Nataly punched in Sylvia’s number. As she was leaving a message on the answering machine, Sylvia picked up. “What?!” Sylvia demanded. “What?!”

“Dad tried to kill himself.”

Sylvia said, “Why?”

“Their divorce was finalized today?”

“Is he going to be all right? Is he going to be okay?”

“I don’t know. They didn’t say anything to me. Can you…can you call Celeste? I don’t think I’m up to it.”

Nataly waited at the emergency entrance. She sat down, closed her eyes and was flooded with gray. A wall of gray nausea slammed into her so hard, she opened her eyes. A halo of maroon approached her. It was her mother.

At nine o’clock, the emergency doctor attempted to take Mercy aside, but Nataly refused to budge.

“He’s going to spend the night here, recovering. Worst-case scenario, there may be possible long-term liver damage.”

“He’s not going to die,” Mercy said, clutching Nataly.

“No, ma’am,” the doctor replied.

“Thankgodthankgodthankgod,” Mercy murmured to Nataly.

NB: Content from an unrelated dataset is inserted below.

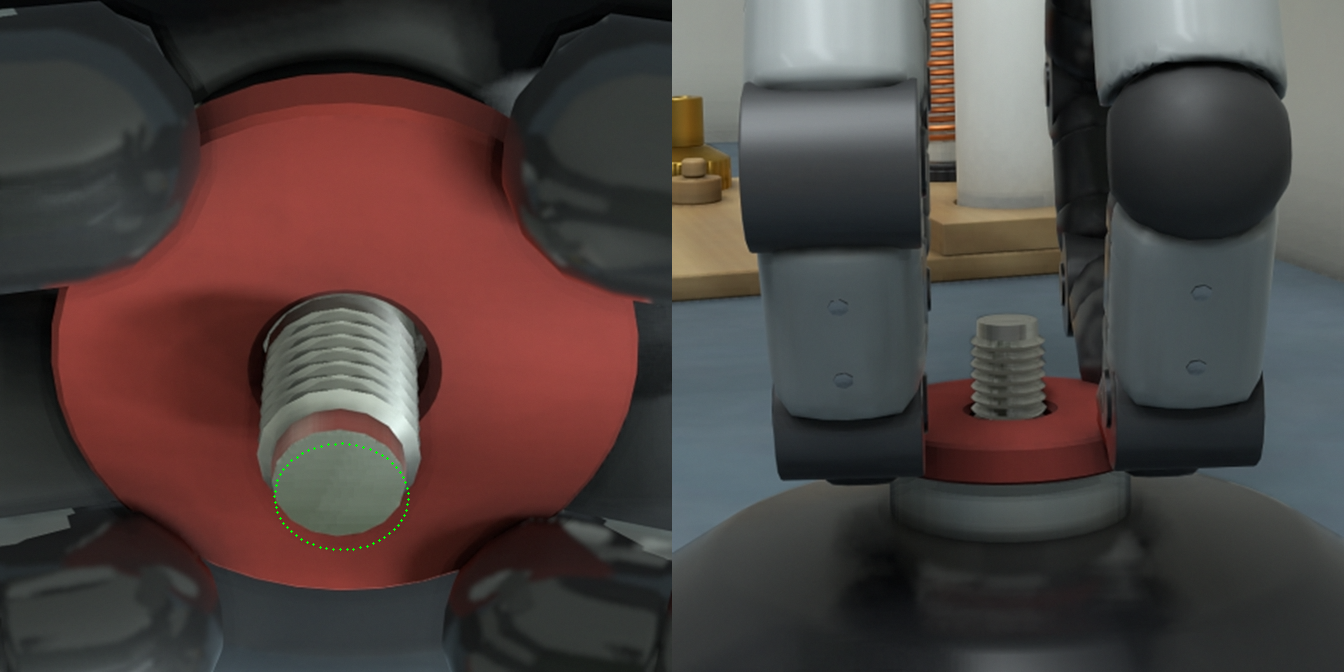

Nataly stood in the hallway corridor while her mother went into her father’s room. Nataly peered in. There was her father, looking at her mother, looking like he really did love her. She waited a moment. Mud. That room, her father, were the color of mud, not gold, and her mother still shimmered silver. Did her mother still love him? It appeared she did, and it was a mass of tangled knots and threads within her, a malevolent tumor growing within. She stepped inside the room, patted her dad’s arm and said, “I’m glad you’re going to be all right.”

Nataly and Mercy waited for Celeste and Sylvia in the hospital cafeteria. The empty chrome counters gleamed, the display cases shone light. There were vending machines for coffee, soda, candy, chips, wrapped sandwiches. Nataly could see that her mother had been especially beautiful for today, her hair and nails recently done. She still wore the makeup she had put on this morning. Nataly picked up her mother’s hand and held it between her own.